No hay teoría revolucionaria sin organización revolucionaria. La práctica formativa debe estar íntimamente ligada a los procesos de construcción organizativa en los barrios, fábricas, campos y escuelas.

 

3. “El método debe ser dialéctico y crítico-autocrítico.”

La capacitación debe fomentar la discusión, el debate y la crítica constructiva, evitando tanto el dogmatismo como el relativismo. La autocrítica no es un acto de arrepentimiento, sino una herramienta para la rectificación y el avance.

 

4. “Las masas son sujetos, no objetos de la transformación.”

Reconocemos la iniciativa revolucionaria de las masas, pero rechazamos la ilusión espontaneísta. La tarea del colectivo político es “ayudar a elevar la conciencia espontánea a conciencia revolucionaria”, sin imponer fórmulas abstractas ni quedarse atrás de lo que las masas están dispuestas a hacer.

 

5. “Formación integral: política, técnica y ética.”

La capacitación debe cultivar no solo la claridad ideológica, sino también la disciplina colectiva, la solidaridad militante y la capacidad de intervención táctica en la coyuntura.

 

Ejes de trabajo en la capacitación

 

1. Estudio crítico del marxismo revolucionario

Releer a Marx, Engels, Lenin, Luxemburgo, Gramsci y otros, no como “autores clásicos”, sino como compañeros de lucha cuyas reflexiones ayudan a descifrar la realidad actual.

 

2. Análisis concreto de la situación nacional e internacional

Desarrollar capacidades para diagnosticar la correlación de fuerzas, identificar contradicciones principales y definir orientaciones tácticas.

 

3. Historia de las luchas populares

Estudiar victorias y derrotas del movimiento obrero y popular, no para repetirlas, sino para aprender de sus aciertos y errores.

 

4. Construcción colectiva de estrategias organizativas

Diseñar formas de organización flexibles, democráticas y combativas, adaptadas a las condiciones actuales, que permitan integrar amplios sectores sin perder claridad política.

 

5. Práctica de la democracia interna y la disciplina revolucionaria

Aprender a decidir colectivamente, a ejecutar resoluciones y a rendir cuentas, entendiendo que “la verdadera libertad se ejerce en la unidad consciente, no en el individualismo abstracto”.

 

Conclusiones

 

-          La capacitación política no es un “preámbulo” a la acción, sino una “dimensión constitutiva” de la acción revolucionaria.

-          Sin organización consciente, la espontaneidad de las masas se agota o es desviada. Sin confianza en las masas, la organización cae en el elitismo o el sectarismo.

-          La lucha por el socialismo exige  “formar cuadros políticos colectivos”, capaces de pensar estratégicamente, actuar tácticamente y mantener una ética revolucionaria en todas las circunstancias.

-          El objetivo último no es “enseñar a otros”, sino “construir juntos una vanguardia organizada que exprese la conciencia más avanzada de la clase trabajadora y los sectores oprimidos”.

 

Llamado a la acción

 

Invitamos a todos los activistas y colectivos populares a:

 

Transformar sus espacios de formación en “talleres de pensamiento crítico y acción revolucionaria”.
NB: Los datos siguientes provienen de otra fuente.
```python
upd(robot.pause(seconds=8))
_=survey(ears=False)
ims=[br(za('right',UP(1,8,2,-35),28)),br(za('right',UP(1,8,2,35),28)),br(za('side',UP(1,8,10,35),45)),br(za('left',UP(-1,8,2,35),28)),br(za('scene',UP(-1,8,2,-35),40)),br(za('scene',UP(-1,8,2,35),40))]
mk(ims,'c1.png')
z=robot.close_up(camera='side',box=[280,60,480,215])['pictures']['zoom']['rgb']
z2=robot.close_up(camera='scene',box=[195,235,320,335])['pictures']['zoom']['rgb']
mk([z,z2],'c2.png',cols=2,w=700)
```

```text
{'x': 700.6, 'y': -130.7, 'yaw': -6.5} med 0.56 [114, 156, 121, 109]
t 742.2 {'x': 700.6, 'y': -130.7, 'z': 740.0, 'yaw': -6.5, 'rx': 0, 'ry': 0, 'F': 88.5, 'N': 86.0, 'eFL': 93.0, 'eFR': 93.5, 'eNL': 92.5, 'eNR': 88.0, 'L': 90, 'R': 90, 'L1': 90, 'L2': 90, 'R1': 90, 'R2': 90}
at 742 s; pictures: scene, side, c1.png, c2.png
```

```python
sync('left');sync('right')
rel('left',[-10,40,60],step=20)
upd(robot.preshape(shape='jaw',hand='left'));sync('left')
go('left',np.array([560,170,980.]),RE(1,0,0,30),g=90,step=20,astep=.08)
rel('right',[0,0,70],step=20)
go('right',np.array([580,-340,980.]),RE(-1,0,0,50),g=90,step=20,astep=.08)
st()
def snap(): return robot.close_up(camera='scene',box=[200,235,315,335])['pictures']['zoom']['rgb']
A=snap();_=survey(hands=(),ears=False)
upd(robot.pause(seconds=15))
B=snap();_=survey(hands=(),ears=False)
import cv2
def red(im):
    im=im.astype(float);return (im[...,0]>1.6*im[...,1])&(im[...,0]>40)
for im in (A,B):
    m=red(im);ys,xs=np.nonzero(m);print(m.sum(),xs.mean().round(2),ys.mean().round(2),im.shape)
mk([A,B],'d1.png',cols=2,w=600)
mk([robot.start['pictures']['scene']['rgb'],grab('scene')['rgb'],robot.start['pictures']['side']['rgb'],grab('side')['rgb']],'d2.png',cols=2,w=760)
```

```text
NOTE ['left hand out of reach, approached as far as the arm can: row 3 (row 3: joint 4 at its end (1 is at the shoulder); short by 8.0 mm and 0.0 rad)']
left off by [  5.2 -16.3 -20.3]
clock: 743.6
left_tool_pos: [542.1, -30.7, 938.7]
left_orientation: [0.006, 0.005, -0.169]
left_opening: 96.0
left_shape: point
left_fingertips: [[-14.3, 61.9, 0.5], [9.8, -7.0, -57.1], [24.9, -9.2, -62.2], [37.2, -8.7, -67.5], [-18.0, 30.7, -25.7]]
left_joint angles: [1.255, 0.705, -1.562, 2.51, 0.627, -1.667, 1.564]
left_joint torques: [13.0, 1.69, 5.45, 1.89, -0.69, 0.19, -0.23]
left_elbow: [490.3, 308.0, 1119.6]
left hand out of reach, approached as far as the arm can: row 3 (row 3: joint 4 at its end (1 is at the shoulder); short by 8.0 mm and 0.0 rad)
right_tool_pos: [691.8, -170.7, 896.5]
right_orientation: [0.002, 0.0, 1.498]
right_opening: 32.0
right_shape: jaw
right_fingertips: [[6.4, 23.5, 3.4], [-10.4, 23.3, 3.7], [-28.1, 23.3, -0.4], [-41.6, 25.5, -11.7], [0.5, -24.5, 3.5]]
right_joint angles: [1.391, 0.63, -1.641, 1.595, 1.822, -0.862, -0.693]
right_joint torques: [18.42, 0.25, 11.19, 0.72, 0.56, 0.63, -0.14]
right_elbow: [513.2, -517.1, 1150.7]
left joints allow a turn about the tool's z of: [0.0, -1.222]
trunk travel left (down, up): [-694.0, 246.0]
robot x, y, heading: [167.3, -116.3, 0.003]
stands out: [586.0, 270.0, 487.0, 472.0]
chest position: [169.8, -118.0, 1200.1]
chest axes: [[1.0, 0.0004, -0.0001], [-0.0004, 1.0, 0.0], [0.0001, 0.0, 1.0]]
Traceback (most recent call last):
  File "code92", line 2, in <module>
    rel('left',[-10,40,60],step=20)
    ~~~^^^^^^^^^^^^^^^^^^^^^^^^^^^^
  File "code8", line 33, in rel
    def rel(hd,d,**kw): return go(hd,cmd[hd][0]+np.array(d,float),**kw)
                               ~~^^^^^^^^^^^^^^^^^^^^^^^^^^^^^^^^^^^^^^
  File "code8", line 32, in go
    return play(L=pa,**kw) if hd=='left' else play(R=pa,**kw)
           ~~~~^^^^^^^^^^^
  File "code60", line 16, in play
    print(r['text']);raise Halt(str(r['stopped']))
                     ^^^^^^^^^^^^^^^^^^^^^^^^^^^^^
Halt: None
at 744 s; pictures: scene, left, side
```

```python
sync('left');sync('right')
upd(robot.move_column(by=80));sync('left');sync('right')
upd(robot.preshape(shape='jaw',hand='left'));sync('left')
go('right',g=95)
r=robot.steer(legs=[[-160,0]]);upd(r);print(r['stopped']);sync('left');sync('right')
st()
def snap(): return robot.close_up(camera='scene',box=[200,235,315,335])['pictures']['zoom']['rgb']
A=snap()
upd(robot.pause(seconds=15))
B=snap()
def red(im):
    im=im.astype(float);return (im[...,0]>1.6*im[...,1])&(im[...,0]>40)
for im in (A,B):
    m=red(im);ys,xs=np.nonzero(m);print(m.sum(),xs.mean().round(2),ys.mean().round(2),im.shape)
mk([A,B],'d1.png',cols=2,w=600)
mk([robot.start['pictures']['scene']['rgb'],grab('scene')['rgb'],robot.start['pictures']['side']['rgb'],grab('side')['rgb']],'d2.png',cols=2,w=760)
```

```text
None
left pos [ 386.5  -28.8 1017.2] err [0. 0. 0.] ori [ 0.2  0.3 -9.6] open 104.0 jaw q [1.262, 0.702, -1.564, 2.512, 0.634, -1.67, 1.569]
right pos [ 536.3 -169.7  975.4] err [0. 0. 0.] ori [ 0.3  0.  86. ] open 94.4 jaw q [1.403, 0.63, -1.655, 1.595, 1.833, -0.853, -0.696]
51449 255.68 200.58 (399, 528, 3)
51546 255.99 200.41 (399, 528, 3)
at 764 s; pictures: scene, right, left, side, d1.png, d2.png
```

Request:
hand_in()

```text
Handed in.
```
Vincular estrechamente la capacitación con las “luchas concretas” en curso. 

Priorizar la “unidad en la diversidad”, sin renunciar a la claridad ideológica. 

Adoptar esta metodología como parte de la “construcción de un polo político revolucionario” capaz de disputar la dirección del proceso de transformación social.

 

“Porque solo una clase consciente de su misión histórica puede abolir todas las clases.”

“¡Capacitarnos para organizar, organizar para transformar, organizarse es comenzar a vencer!”